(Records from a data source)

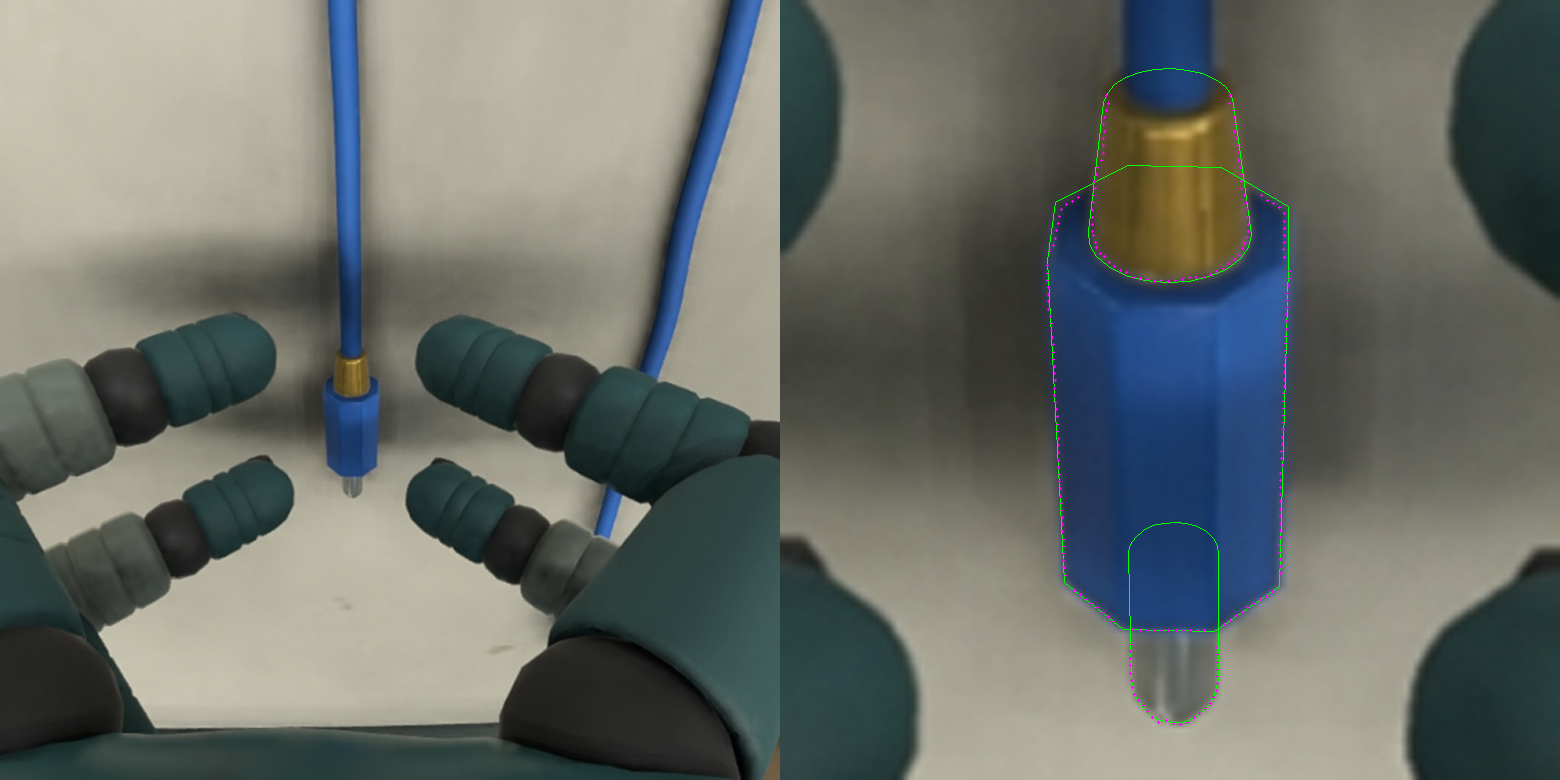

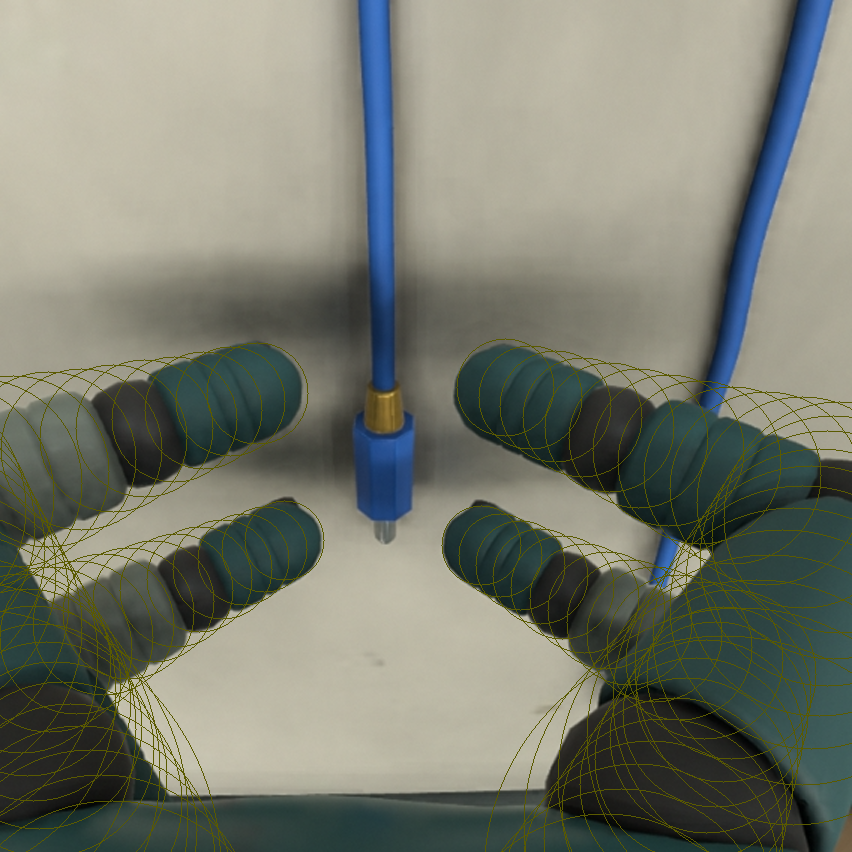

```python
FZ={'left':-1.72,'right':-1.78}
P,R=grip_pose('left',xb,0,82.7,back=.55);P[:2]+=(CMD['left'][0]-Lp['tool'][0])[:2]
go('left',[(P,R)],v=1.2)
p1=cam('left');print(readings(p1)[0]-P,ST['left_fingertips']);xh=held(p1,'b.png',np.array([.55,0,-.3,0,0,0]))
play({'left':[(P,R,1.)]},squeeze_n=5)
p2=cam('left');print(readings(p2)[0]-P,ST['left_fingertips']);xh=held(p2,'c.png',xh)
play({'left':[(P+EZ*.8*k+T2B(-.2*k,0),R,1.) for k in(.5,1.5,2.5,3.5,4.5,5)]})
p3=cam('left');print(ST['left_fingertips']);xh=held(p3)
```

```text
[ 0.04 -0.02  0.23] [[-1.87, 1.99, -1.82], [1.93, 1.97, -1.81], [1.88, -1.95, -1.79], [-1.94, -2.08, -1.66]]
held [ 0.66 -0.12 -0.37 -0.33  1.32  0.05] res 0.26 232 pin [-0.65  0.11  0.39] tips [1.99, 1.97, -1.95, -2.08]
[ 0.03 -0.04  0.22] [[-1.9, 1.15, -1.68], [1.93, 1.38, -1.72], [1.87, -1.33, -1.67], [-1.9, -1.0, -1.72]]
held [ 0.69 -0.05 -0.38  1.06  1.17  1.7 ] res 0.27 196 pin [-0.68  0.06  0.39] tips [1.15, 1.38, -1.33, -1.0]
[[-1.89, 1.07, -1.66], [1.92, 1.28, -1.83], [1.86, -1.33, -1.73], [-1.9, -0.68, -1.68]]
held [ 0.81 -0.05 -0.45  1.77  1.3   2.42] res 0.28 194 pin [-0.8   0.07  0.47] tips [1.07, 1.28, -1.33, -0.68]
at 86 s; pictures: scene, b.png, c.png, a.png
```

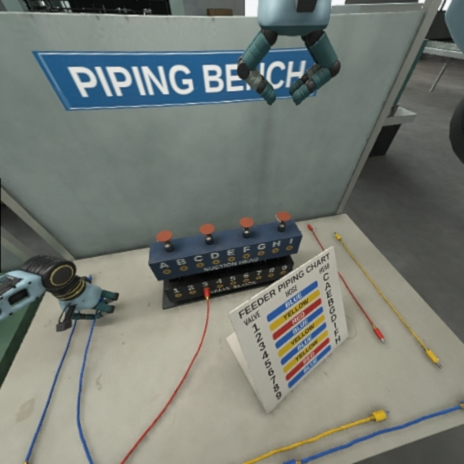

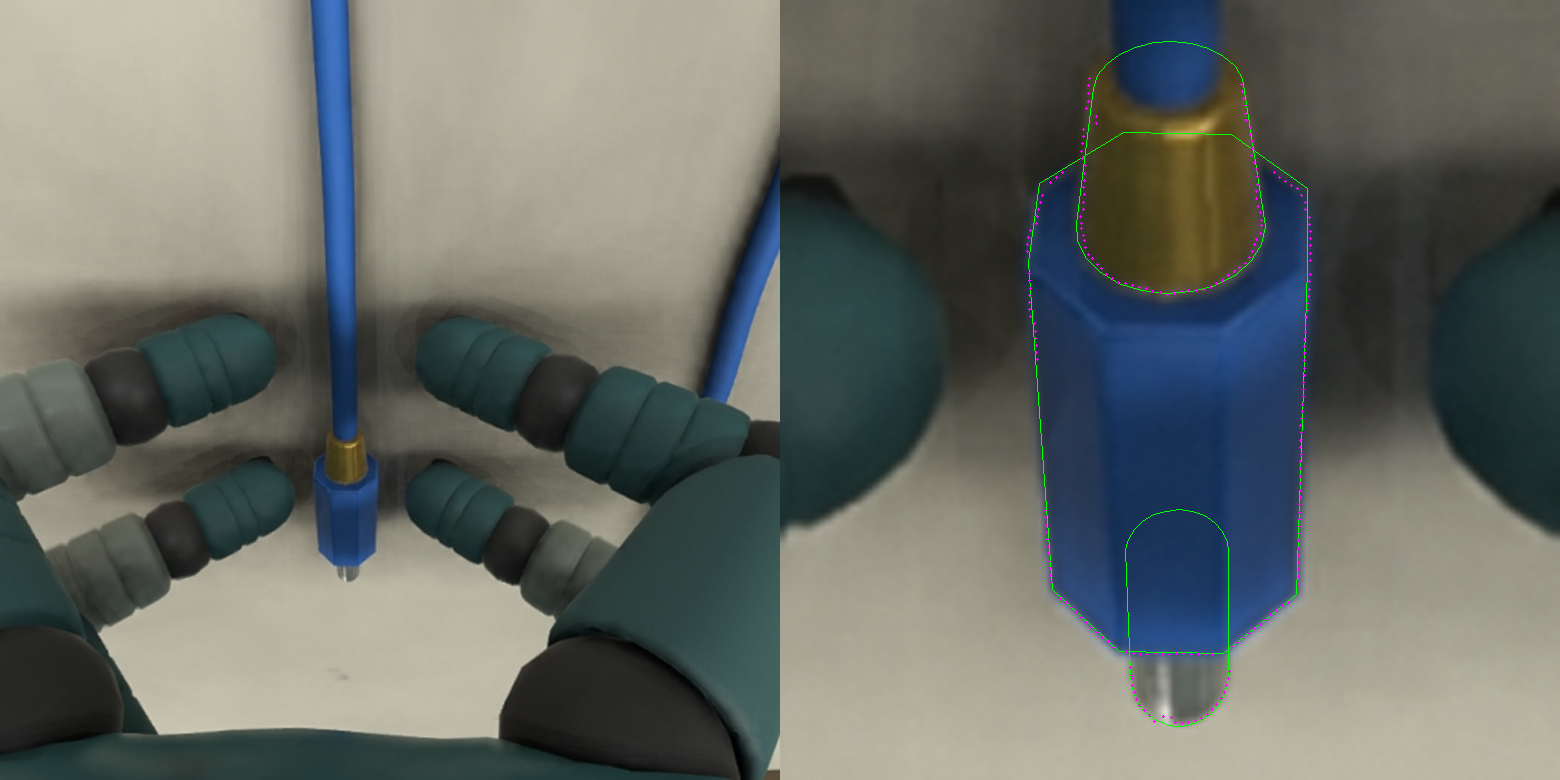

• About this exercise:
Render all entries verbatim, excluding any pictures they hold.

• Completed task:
```python
FZ={'left':-1.72,'right':-1.78}
P,R=grip_pose('left',xb,0,82.7,back=.55);P[:2]+=(CMD['left'][0]-Lp['tool'][0])[:2]
go('left',[(P,R)],v=1.2)
p1=cam('left');print(readings(p1)[0]-P,ST['left_fingertips']);xh=held(p1,'b.png',np.array([.55,0,-.3,0,0,0]))
play({'left':[(P,R,1.)]},squeeze_n=5)
p2=cam('left');print(readings(p2)[0]-P,ST['left_fingertips']);xh=held(p2,'c.png',xh)
play({'left':[(P+EZ*.8*k+T2B(-.2*k,0),R,1.) for k in(.5,1.5,2.5,3.5,4.5,5)]})
p3=cam('left');print(ST['left_fingertips']);xh=held(p3)
```

```text
[ 0.04 -0.02  0.23] [[-1.87, 1.99, -1.82], [1.93, 1.97, -1.81], [1.88, -1.95, -1.79], [-1.94, -2.08, -1.66]]
held [ 0.66 -0.12 -0.37 -0.33  1.32  0.05] res 0.26 232 pin [-0.65  0.11  0.39] tips [1.99, 1.97, -1.95, -2.08]
[ 0.03 -0.04  0.22] [[-1.9, 1.15, -1.68], [1.93, 1.38, -1.72], [1.87, -1.33, -1.67], [-1.9, -1.0, -1.72]]
held [ 0.69 -0.05 -0.38  1.06  1.17  1.7 ] res 0.27 196 pin [-0.68  0.06  0.39] tips [1.15, 1.38, -1.33, -1.0]
[[-1.89, 1.07, -1.66], [1.92, 1.28, -1.83], [1.86, -1.33, -1.73], [-1.9, -0.68, -1.68]]
held [ 0.81 -0.05 -0.45  1.77  1.3   2.42] res 0.28 194 pin [-0.8   0.07  0.47] tips [1.07, 1.28, -1.33, -0.68]
at 86 s; pictures: scene, b.png, c.png, a.png
```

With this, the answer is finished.